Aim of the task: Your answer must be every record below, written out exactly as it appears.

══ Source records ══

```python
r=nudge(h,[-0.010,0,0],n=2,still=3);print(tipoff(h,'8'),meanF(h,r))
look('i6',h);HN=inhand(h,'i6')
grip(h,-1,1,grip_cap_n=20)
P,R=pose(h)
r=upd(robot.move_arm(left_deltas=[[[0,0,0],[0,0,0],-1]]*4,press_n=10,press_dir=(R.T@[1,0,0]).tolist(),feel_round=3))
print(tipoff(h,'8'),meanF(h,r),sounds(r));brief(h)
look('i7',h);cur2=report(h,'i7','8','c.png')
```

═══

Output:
```python
r=nudge(h,[-0.010,0,0],n=2,still=3);print(tipoff(h,'8'),meanF(h,r))
look('i6',h);HN=inhand(h,'i6')
grip(h,-1,1,grip_cap_n=20)
P,R=pose(h)
r=upd(robot.move_arm(left_deltas=[[[0,0,0],[0,0,0],-1]]*4,press_n=10,press_dir=(R.T@[1,0,0]).tolist(),feel_round=3))
print(tipoff(h,'8'),meanF(h,r),sounds(r));brief(h)
look('i7',h);cur2=report(h,'i7','8','c.png')
```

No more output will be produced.